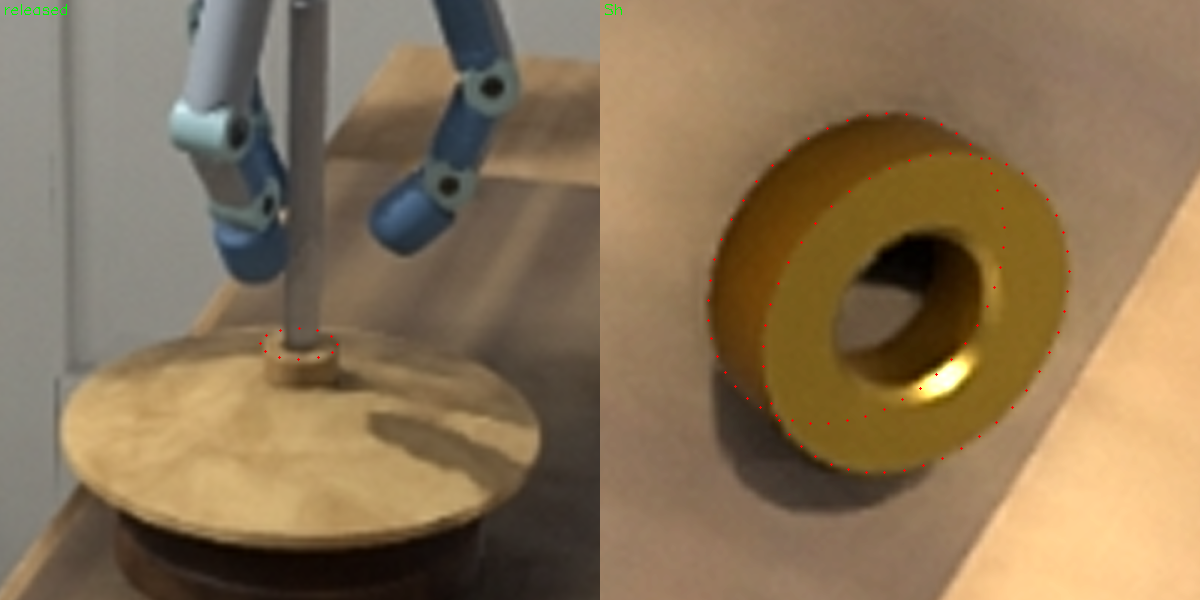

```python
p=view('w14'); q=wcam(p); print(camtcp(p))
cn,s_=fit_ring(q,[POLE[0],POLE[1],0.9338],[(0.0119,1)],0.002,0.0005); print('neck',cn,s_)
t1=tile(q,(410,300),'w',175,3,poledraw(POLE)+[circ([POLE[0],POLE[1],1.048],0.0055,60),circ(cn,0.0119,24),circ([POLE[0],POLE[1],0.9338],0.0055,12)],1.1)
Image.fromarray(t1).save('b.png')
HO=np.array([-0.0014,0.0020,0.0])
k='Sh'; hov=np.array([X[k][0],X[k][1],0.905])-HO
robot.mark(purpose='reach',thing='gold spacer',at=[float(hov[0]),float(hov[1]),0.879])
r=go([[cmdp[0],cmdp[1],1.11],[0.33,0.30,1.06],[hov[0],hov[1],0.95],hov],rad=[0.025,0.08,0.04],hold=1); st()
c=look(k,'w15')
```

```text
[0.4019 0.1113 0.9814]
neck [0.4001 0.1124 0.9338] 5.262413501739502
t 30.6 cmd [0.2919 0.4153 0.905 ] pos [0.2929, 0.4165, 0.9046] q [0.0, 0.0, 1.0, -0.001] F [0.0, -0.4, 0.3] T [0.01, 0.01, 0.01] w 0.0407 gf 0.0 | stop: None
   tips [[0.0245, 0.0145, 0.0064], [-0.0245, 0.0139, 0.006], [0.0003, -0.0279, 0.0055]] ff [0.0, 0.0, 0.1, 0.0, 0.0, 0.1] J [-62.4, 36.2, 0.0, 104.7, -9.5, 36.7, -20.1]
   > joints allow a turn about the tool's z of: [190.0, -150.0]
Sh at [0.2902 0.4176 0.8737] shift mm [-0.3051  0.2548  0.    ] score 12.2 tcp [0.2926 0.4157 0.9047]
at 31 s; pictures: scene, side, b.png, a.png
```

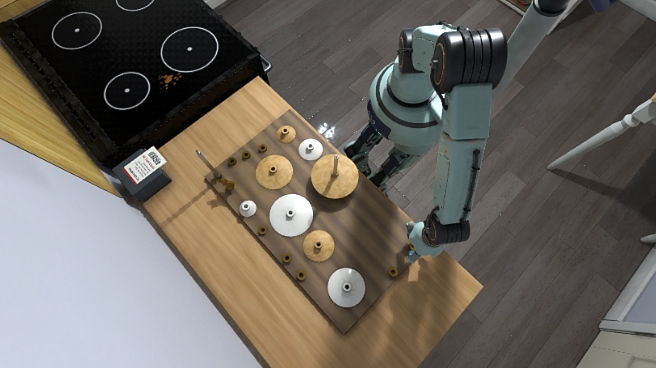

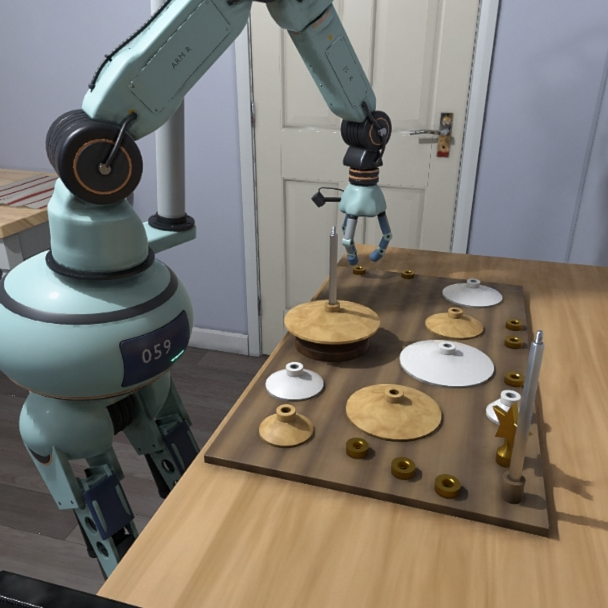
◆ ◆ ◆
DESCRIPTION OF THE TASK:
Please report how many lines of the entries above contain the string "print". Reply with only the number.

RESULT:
2